Surface Water Quality

I have explored water quality in lakes and reservoirs through the phenomenon of algae blooms. One way I have explored this is by looking at how patterns in chlorophyll concentrations (as a measure for algae biomass) have changed over time through remote sensing. This has involved developing empirical algorithms for detecting lake-surface chlorophyll concentrations in several lake and reservoir systems in central Utah. A major part of my analysis in these lakes involves looking long-term historical patterns, so I have focused on imagery from Landsat satellites*.

Hansen, Carly H., Steven J. Burian, Philip E. Dennison, and Gustavious P. Williams. "Evaluating historical trends and influences of meteorological and seasonal climate conditions on lake chlorophyll a using remote sensing." Lake and Reservoir Management (2019): 1-19.

        • There are increasing trends in extremes and variability of chlorophyll concentrations
        • Timing of peak chlorophyll is shifting earlier over the past three decades
        • Sensitivity to short and long-term climate conditions is highly localized
        • This work was referenced in a Deseret News article

Hansen, Carly, and Gustavious Williams. "Evaluating Remote Sensing Model Specification Methods for Estimating Water Quality in Optically Diverse Lakes throughout the Growing Season." Hydrology 5.4 (2018): 62.

        • Common bands/band combinations used in literature did not produce accurate results when used in empirical models for lakes and reservoirs in Utah. This is likely due to the unique physical, optical, and biological characteristics of these lakes and their algae populations.

Hansen, Carly, Steven Burian, Philip Dennison, and Gustavious Williams. "Spatiotemporal variability of lake water quality in the context of remote sensing models." Remote Sensing 9, no. 5 (2017): 409.

        • There is very little spatial variation over the scales corresponding with MODIS and Landsat imagery resolution.
        • Temporal variability depends on the lake.
        • The rapid decline in temporal autocorrelation in observations collected via field sampling suggests that the time-window for near coincident data must be shorter than has been used in other water remote sensing studies.

Hansen, Carly Hyatt, Gustavious P. Williams, Zola Adjei, Analise Barlow, E. James Nelson, and A. Woodruff Miller. "Reservoir water quality monitoring using remote sensing with seasonal models: Case study of five central-Utah reservoirs." Lake and Reservoir Management 31, no. 3 (2015): 225-240.

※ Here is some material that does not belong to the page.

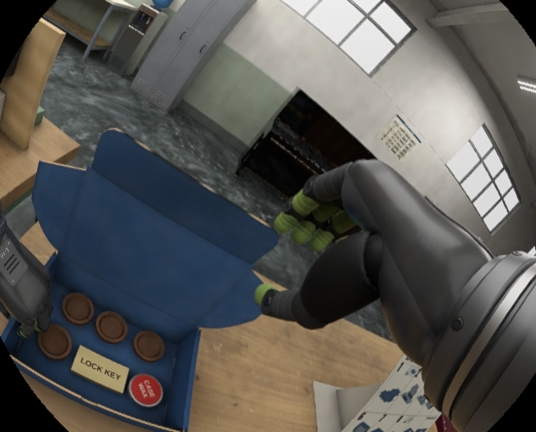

        • Even among reservoirs of similar size and geographical location, there were variations in the long-term trends in water quality observed through Landsat-based records.

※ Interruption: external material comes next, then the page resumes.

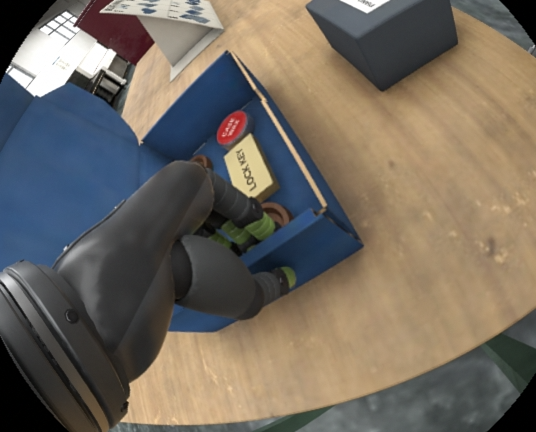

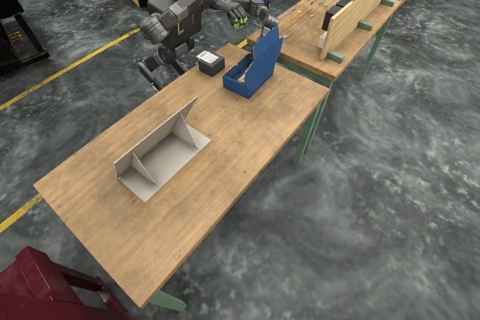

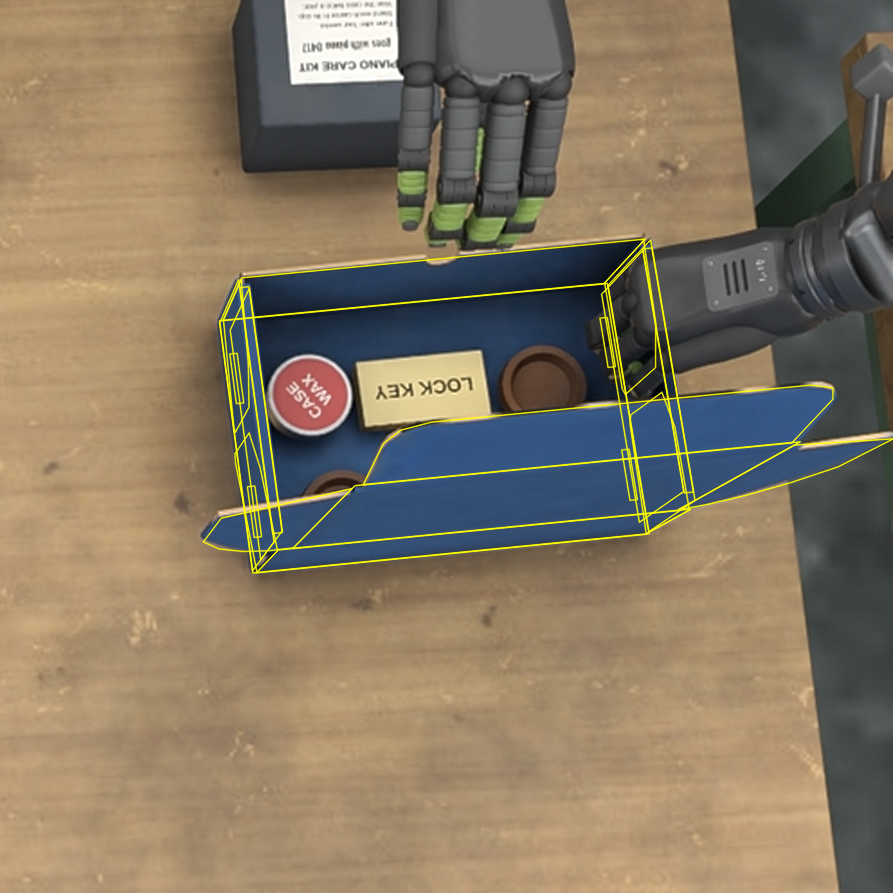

I have also had the opportunity to work with others who have studied statistical patterns that can serve as early warnings indicators of shifts to hypereutrophic states. This involves analysis of high-frequency water quality monitoring data to determine what patterns are occurring prior to a major shift (e.g. from a non-bloom state to an algae bloom). These indicators could help monitoring agencies better prepare for and respond to water quality events as they happen.

Hansen, C H., Wilkinson, G., Burian, S. "Developing and Implementing an Early Warning System for HABs in Utah Lake" Association for the Sciences of Limnology and Oceanography: Planet Water. February 2019. San Juan, Puerto Rico

        • We applied common statistical measures from literature, (autocorrelation, standard deviation, and skew) for chlorophyll and dissolved oxygen to high-frequency monitoring records of Utah Lake. None of the measures were perfect indicators of an imminent bloom, and there was substantial variability in the patterns depending on the site and bloom event.


*There are lots of newer, more optimal sensors that are better geared for water quality applications. I'm constantly working to keep up with and explore these other options!